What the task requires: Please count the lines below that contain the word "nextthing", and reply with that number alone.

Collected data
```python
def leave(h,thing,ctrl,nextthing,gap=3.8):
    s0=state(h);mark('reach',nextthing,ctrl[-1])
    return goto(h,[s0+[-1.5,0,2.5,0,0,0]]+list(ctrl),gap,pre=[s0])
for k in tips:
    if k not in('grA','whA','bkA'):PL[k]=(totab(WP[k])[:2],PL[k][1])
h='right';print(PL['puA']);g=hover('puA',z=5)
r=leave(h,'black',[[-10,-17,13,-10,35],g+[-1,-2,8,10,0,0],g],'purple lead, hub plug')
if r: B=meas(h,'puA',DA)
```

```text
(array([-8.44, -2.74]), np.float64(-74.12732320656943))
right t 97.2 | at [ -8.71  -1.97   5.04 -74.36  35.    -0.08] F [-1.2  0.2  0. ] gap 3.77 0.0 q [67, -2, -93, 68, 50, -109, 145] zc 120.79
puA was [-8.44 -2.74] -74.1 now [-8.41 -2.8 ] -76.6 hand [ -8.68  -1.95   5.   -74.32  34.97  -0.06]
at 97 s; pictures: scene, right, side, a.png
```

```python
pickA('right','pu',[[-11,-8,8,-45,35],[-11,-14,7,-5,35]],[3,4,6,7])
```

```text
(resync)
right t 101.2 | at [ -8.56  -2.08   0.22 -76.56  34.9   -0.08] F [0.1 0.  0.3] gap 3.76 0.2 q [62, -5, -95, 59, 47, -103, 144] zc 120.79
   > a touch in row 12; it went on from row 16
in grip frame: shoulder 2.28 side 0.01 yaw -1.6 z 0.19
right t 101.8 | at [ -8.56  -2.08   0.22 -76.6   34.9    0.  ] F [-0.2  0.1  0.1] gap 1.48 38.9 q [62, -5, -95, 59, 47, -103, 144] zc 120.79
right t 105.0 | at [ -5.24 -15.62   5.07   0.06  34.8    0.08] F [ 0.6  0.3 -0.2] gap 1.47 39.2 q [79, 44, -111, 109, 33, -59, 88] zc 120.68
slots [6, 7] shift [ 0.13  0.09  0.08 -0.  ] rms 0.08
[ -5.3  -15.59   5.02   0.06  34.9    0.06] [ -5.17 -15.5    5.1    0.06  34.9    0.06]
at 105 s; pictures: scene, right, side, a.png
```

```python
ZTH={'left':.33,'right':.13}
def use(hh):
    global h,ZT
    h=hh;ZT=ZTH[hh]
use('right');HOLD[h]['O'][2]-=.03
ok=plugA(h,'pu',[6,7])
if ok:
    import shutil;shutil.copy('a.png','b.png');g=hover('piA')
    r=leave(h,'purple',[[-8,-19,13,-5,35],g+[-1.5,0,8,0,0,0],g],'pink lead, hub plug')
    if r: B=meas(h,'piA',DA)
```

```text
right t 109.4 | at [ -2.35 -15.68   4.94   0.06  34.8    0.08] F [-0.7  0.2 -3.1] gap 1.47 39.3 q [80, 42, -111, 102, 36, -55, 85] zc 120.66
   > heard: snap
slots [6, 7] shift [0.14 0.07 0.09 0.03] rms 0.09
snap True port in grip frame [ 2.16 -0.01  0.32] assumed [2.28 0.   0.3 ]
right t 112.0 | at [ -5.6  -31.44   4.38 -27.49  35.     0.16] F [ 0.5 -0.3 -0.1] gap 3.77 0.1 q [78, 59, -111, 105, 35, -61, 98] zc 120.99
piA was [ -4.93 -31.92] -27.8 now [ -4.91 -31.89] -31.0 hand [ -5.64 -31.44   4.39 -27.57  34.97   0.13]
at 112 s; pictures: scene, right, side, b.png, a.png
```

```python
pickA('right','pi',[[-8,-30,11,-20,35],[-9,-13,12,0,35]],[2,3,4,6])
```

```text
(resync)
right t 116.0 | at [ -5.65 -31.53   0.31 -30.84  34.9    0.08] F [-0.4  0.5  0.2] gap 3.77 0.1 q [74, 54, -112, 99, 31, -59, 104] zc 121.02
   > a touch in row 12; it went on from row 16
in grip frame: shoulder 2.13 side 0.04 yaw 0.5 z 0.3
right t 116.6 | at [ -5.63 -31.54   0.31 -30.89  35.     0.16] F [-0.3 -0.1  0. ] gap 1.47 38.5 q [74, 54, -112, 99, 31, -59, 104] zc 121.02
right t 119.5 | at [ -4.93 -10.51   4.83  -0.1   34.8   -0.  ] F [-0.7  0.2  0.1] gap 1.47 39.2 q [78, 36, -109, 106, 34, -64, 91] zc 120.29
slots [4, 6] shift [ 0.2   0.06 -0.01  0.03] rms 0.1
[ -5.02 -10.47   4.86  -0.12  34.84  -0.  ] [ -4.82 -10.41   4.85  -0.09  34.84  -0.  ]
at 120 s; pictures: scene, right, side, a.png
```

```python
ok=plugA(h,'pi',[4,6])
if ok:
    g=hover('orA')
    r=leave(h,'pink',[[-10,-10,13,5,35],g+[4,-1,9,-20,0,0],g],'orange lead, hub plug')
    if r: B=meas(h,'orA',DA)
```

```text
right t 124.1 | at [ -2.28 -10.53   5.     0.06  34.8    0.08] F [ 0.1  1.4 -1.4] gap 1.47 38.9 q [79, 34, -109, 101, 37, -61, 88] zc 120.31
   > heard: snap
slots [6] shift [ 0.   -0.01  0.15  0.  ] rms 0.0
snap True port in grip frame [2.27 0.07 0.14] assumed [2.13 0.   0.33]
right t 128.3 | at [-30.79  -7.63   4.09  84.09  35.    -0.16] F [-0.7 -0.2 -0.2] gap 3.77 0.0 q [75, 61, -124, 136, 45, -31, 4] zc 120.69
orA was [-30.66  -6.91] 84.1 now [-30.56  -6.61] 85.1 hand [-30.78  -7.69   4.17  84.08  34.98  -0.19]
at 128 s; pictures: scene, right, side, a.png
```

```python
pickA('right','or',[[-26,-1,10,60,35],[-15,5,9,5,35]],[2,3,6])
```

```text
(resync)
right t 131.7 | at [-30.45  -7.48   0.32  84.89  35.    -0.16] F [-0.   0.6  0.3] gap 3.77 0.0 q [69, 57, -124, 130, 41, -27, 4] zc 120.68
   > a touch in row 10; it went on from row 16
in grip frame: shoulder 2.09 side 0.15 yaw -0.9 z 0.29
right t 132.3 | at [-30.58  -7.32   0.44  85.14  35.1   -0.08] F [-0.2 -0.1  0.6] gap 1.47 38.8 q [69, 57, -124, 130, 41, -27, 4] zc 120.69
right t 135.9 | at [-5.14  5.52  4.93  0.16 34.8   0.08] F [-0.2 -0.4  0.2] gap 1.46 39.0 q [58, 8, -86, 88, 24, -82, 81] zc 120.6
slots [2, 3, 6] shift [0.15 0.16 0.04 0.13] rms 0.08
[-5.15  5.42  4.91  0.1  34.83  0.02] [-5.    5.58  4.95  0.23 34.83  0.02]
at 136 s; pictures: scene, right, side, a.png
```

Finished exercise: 2